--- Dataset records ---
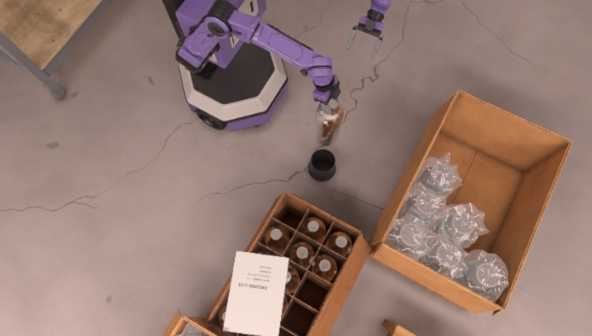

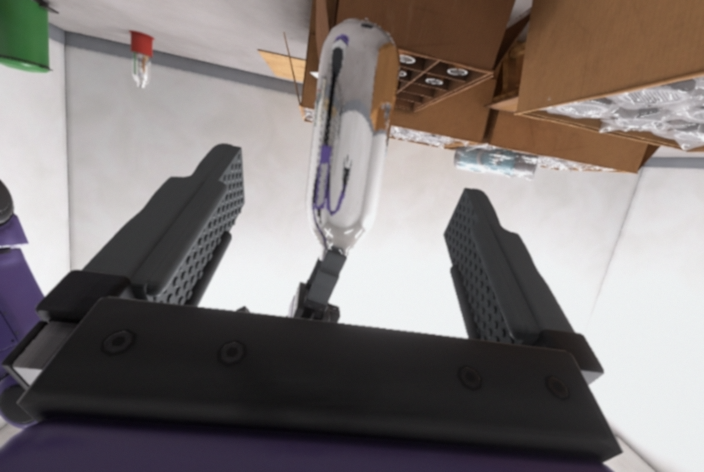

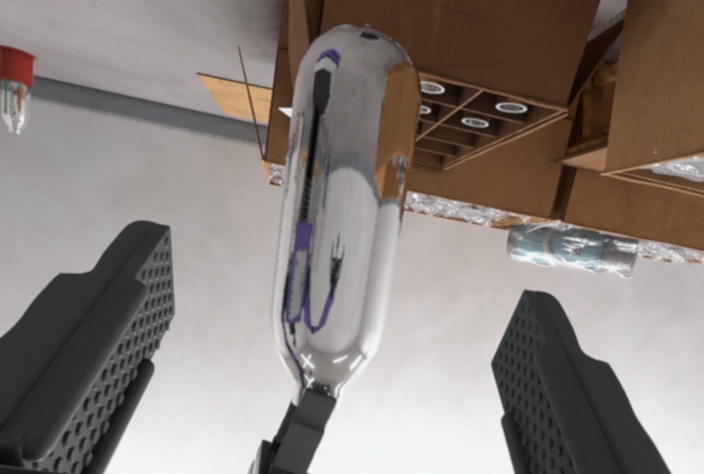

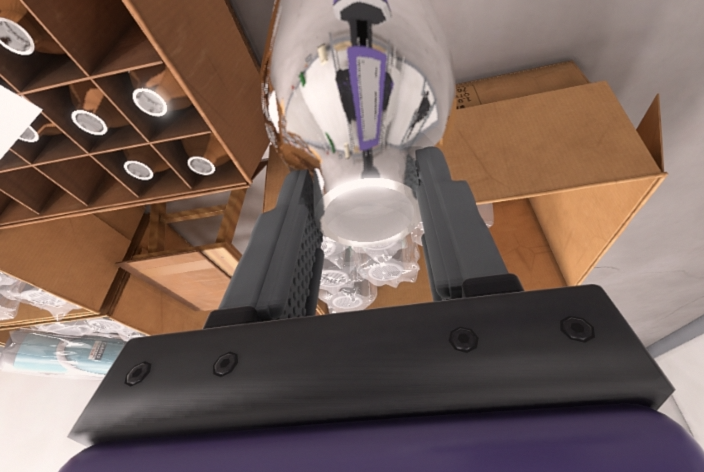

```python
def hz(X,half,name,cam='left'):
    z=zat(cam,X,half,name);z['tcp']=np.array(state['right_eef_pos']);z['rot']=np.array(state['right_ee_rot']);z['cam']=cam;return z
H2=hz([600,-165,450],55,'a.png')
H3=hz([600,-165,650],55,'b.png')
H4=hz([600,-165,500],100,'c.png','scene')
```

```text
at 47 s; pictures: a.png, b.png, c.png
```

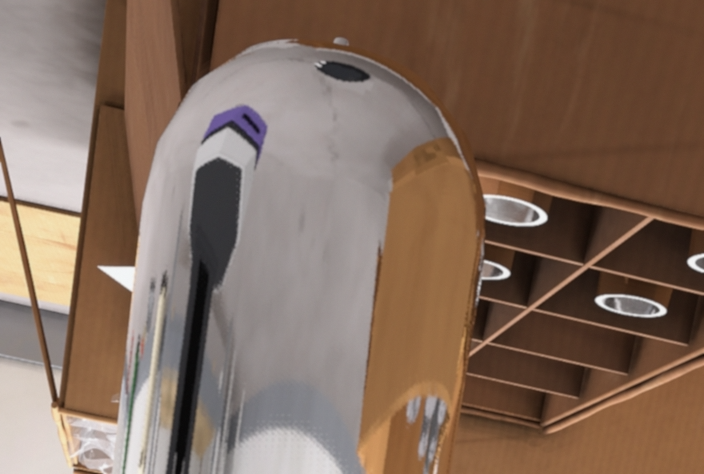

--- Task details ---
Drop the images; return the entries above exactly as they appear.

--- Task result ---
```python
def hz(X,half,name,cam='left'):
    z=zat(cam,X,half,name);z['tcp']=np.array(state['right_eef_pos']);z['rot']=np.array(state['right_ee_rot']);z['cam']=cam;return z
H2=hz([600,-165,450],55,'a.png')
H3=hz([600,-165,650],55,'b.png')
H4=hz([600,-165,500],100,'c.png','scene')
```

```text
at 47 s; pictures: a.png, b.png, c.png
```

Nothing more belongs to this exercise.